オカムラ食品工業(青森県)、むつ市脇野沢でもサーモン養殖事業へ 九艘泊沖に直径50mいけす

 今別、深浦、外ケ浜3町でサーモンの養殖事業を手がける青森市のオカムラ食品工業(岡村恒一社長)は26日までに、むつ市脇野沢九艘泊沖で新たにサーモンの養殖事業を始める方針を発表した。同社の子会社「日本サーモンファーム」(深浦町)が25日、脇野沢村漁協の准組合員に加入した。今後さらに必要な手続きを経て11月ごろに養殖を開始し、2025年6月の水揚げを目指す。

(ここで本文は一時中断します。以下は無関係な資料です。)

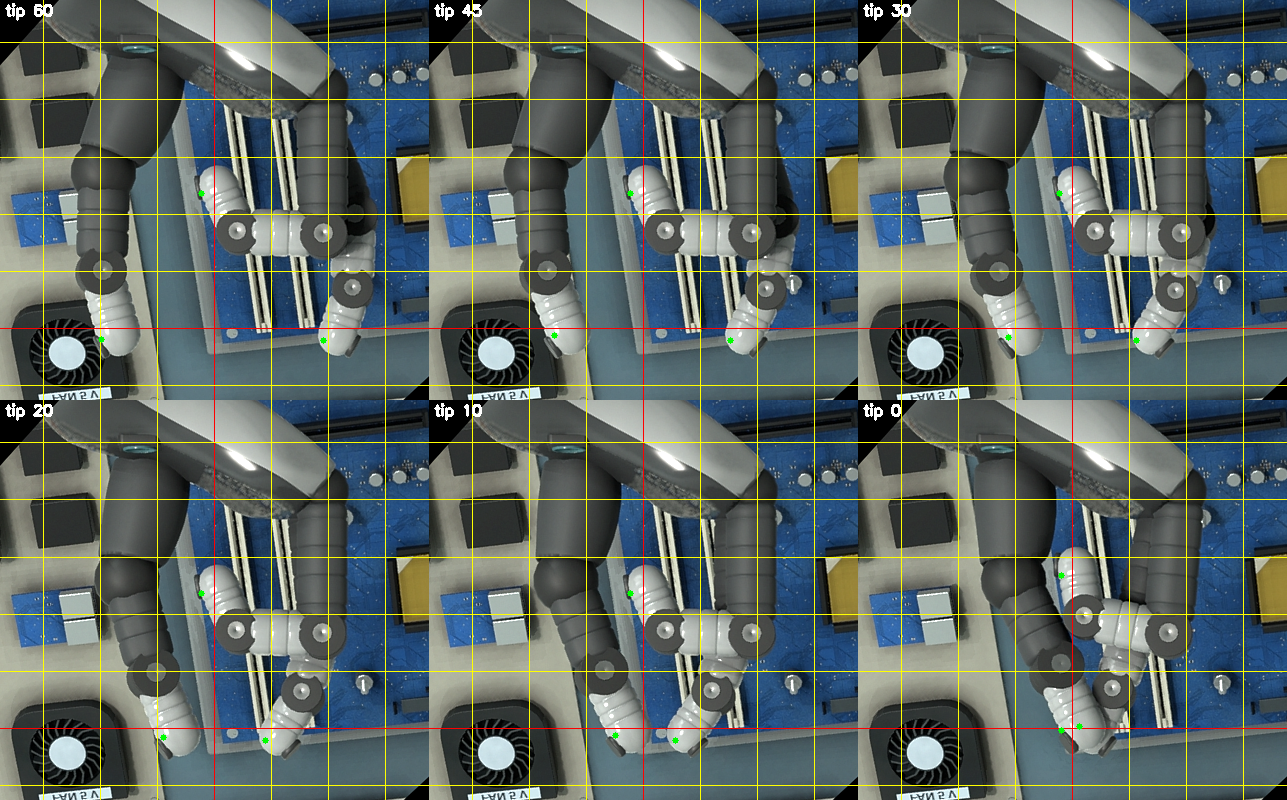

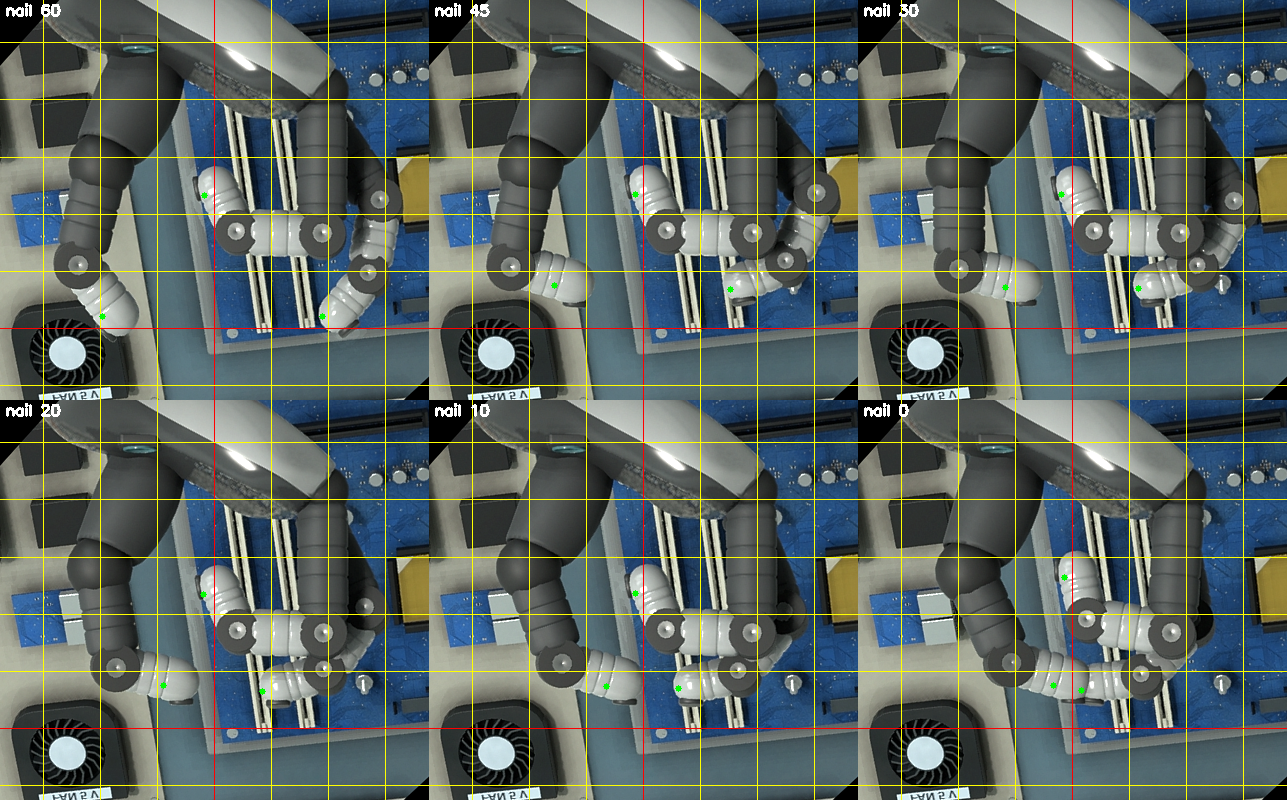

 県と日本サーモンファームはむつ市と脇野沢村漁協の協力を得て、22年11月からむつ市の漁港で試験養殖を進めてきた。海で養殖を営むためには知事が各漁協や市町村などに与える「区画漁業権」が必要となる。県は事業の採算性が見込めると判断し、脇野沢村漁協は4月1日付で権利を取得した。

 区画漁業権を行使するには組合員となる必要があるため、脇野沢村漁協は25日の理事会で日本サーモンファームの准組合員加入を承認。今後同社は区画漁業権行使の承認を受けられれば、事業所を開設し、直径50メートルの円形いけすを設置して養殖を開始する。年間最大4800トンの水揚げ量を見込む。

 日本サーモンファームは17年設立。これまで今別沖、三厩沖でも養殖を始めるなど事業を拡大し続けている。現在は北海道の知内町でも試験養殖を行っている。

 同社の担当者は「脇野沢で養殖事業を始めるための第一歩がクリアできた。今後さらに必要な手続きはあるが、水産業と地域活性化に向け事業を進めていきたい」と話した。